She was a child who wore twenty braids oiled lovingly with myrtle. Her cheeks were daubed with saffron and her eyes were little stars. She had a house, and that house sat amid small fields. Behind it was a stable for the horses. She had a father who was a renowned man of the horse, and a mother who was all gentleness, and a loving brother, and a name.
The mother had not yet died, the father had not yet married another woman, and there were not yet so many hungry mouths clustered around him. The father had not yet lost all of his stallions, and the cost of a sack of rice had not shot up to a hundred qirsh. She had not yet lost her eye, and would not have heard her father mutter, “I will never marry off this girl and hear her husband’s family calling her the One-Eyed.”
She was a playful child, her twenty braids flying behind her as her father took her riding behind him on his favorite horse, sparkling white Dahim. Her brother fixed a covered saddle on his gray donkey and pushed them both up the little hill ahead of him. She laughed until tears wet her cheeks and the saffron ran down her face, painting stripes on her neck.
She would call together the little girls in the neighborhood and give them their orders. One girl was to scrape and smooth and polish the little sticks of wood with a knife. Another would forage scraps of cloth from their mothers’ sewing baskets. A third would gather the eggs deposited by the tiny fish in the falaj. Yet another would look for stray strands of wool. When they had all brought their precious finds, setting everything on the ground for her inspection, the little factory could go into action. It was not over until a row of wooden dolls displayed their bewilderingly colorful frocks, earrings made of fish roe, woolen hair, and finally the eyes that were kohl-penciled in.
She and her friends sang to the dolls and the dolls sang back to them. They danced, and the dolls danced around them. They stuffed the bottom halves of their dishdashas into their sirwals and clambered onto the fallen date-palm trunks, which immediately turned into the backs of horses beneath their warm bodies, taking off into the air. She was the fastest, and behind her the girls all sang. Buniyya ya buniyya. . .
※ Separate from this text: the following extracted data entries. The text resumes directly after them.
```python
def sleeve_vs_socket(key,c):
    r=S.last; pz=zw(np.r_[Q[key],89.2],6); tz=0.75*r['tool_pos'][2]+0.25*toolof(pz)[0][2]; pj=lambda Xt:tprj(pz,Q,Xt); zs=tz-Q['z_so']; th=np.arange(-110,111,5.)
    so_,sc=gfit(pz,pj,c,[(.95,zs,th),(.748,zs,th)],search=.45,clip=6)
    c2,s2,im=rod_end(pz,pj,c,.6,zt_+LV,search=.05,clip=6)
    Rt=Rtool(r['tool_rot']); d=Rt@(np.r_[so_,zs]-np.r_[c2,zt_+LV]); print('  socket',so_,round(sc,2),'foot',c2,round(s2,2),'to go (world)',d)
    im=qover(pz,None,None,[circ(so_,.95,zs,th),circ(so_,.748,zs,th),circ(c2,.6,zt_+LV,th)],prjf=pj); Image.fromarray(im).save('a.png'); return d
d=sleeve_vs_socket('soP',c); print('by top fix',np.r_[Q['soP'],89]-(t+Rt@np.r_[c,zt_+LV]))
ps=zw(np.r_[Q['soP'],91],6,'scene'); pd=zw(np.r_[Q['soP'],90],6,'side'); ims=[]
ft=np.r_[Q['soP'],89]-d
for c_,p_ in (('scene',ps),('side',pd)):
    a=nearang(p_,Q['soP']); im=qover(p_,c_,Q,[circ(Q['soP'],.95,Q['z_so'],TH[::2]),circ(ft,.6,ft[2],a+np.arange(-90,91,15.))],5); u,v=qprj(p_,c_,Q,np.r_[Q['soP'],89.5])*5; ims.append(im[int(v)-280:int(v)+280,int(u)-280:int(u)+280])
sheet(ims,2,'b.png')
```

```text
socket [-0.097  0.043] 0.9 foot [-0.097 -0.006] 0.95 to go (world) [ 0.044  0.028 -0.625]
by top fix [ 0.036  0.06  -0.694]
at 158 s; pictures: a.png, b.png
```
Little lass, O little lass, her father’s the hero gallant
Master of his tall white steed, in goodness never errant
She came home spent and covered in dust. Her mother bathed her in the falaj and draped a necklace of jasmine flowers around her neck. When her father came in, she took a deep breath of happiness. He would pat her on the head, and she would tell him, “You smell bad.” Though he rarely smiled, his smile for her was genuine as he said, “Perfume is for women. Men have the sweat of horses, and the smell of gunpowder.”
His hair was long and seldom washed. His beard was sparse. She dreamed he would let her touch his hair. She could make it like she made the wool into the hair on her dolls’ heads. But she was too much in awe of him. And the furthest he ever went to show his approval was when he patted her on the head and gave her that special rare smile.
The women had all composed poems praising his courage and his grace. She had memorized a few of them, secretly, to escape the mother’s jealousy. Flying into the air on the date-palm trunk turned stallion, sailing on the palm-fiber-rope swing out into the field, she always repeated the words to herself.
To see his figure as dusk fell
So tall and strong, the valiant one!